Show $r-s\sqrt{2}$ is a root if $r+s\sqrt{2}$ is

Question

Given that $x = r+s\sqrt{2}$ is a solution to $x^2+ax+b=0$ for some $a,b,r,s\in \mathbb{Q}$ ($s\ne 0$), show that $x = r - s\sqrt{2}$ is also a solution.

If we let $f(x) = x^2+ax+b$, then: $$f(r+s\sqrt{2})=r^2+(2s\sqrt{2}+a)r+(2s^2+as\sqrt{2}+b)=0 $$ We know the above must be true.

Then, substituting $x = r-s\sqrt{2}$ (or setting $s = -s$ in the above equation) gives: $$f(r-s\sqrt{2})=r^2+(a-2s\sqrt{2})r+(2s^2-as\sqrt{2}+b) $$ $$ = f(r+s\sqrt{2})-2s\sqrt{2}(2r+a)$$ $$ =-2s\sqrt{2}(2r+a)$$ How can I show this is equal to $0$? I feel like I'm missing something very obvious, or perhaps have made a mistake in my substitutions somewhere.

Additionally, the result seems similar to the theorem in complex numbers (which I've been taught without proof) that $f(z) = 0\iff f(\bar{z}) = 0$. Here we're dealing with $\sqrt{2}\notin \mathbb{Q}$ rather than $i \notin \mathbb{R}$, so are there any simple proofs of the complex conjugate theorem that could be repurposed here?

Answer 1

Putting $x = r+s\sqrt{n}$ where $\sqrt{n}$ is irrational (using $n$ for $2$ in the hope of generalizing) into $x^2+ax+b = 0$ gives

$\begin{array}\\ 0 &=(r+s\sqrt{n})^2+a(r+s\sqrt{n})+b\\ &=r^2+2rs\sqrt{n}+s^2n+ar+as\sqrt{n}+b\\ &=r^2+s^2n+ar+b+s(2r+a)\sqrt{n}\\ \end{array} $

Since $\sqrt{n}$ is irrational, we must have both $r^2+s^2n+ar+b = 0$ and $s(2r+a) = 0$.
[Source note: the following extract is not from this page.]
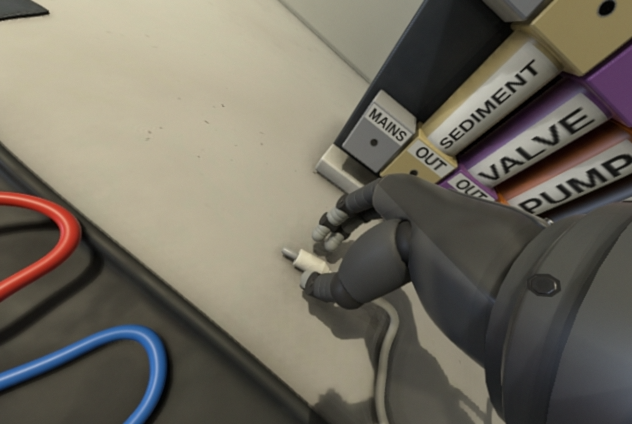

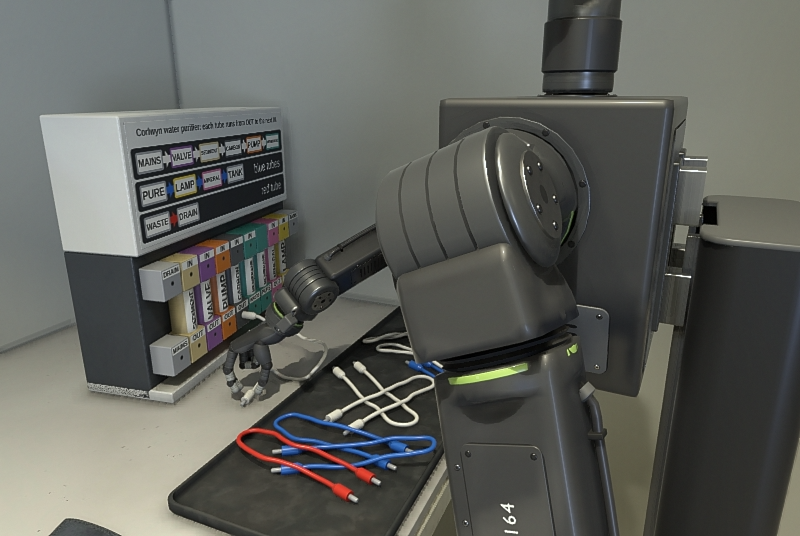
Replicating the calculation above but with $-s$ for $s$,

$(r-s\sqrt{n})^2+a(r-s\sqrt{n})+b =r^2+s^2n+ar+b-s(2r+a)\sqrt{n} =0 $ so $r-s\sqrt{n}$ is also a root.

Answer 2

Sum of roots $\in \mathbb Q$, so second root must be $k - s\sqrt 2$ ; $k \in \mathbb Q$
Also product of roots $\in \mathbb Q$
So, $rk + (k-r)s\sqrt 2 - 2s^2 \in \mathbb Q$ which is true iff $k=r$
Therefore, second root is $r-s\sqrt 2$.

Answer 3

Here is a proof for a general polynomial.

Suppose $r+s\sqrt{n}$ is a root of $\sum_{k=0}^d a_kx^k =0 $ where $r, s$, and the $a_k$ are rational and $\sqrt{n}$ is irrational.

Then

$\begin{array}\\ 0 &=\sum_{k=0}^d a_k(r+s\sqrt{n})^k\\ &=\sum_{k=0}^d a_k\sum_{j=0}^k\binom{k}{j}r^{k-j}(s\sqrt{n})^{j}\\ &=\sum_{k=0}^d a_k\left(\sum_{j=0,even}^k\binom{k}{j}r^{k-j}(s\sqrt{n})^{j}+\sum_{j=0,odd}^k\binom{k}{j}r^{k-j}(s\sqrt{n})^{j}\right)\\ &=\sum_{k=0}^d a_k\left(\sum_{j=0,even}^k\binom{k}{j}r^{k-j}s^jn^{j/2}+\sum_{j=0,odd}^k\binom{k}{j}r^{k-j}s^jn^{j/2}\right)\\ &=\sum_{k=0}^d a_k\left(\sum_{j=0,even}^k\binom{k}{j}r^{k-j}s^jn^{j/2} +sn^{1/2}\sum_{j=0,odd}^k\binom{k}{j}r^{k-j}s^{j-1}n^{(j-1)/2}\right)\\ &=\sum_{k=0}^d a_k\sum_{j=0,even}^k\binom{k}{j}r^{k-j}s^jn^{j/2} +sn^{1/2}\sum_{k=0}^d a_k\sum_{j=0,odd}^k\binom{k}{j}r^{k-j}s^{j-1}n^{(j-1)/2}\\ \end{array} $

Since $n^{1/2}$ is irrational, both double sums must be zero.

Both double sums have integral exponents for $n$ and even exponents for $s$. Therefore their value is unchanged when $s$ is replaced by $-s$.

Therefore, if $r+s\sqrt{n}$ is a root, so is $r-s\sqrt{n}$.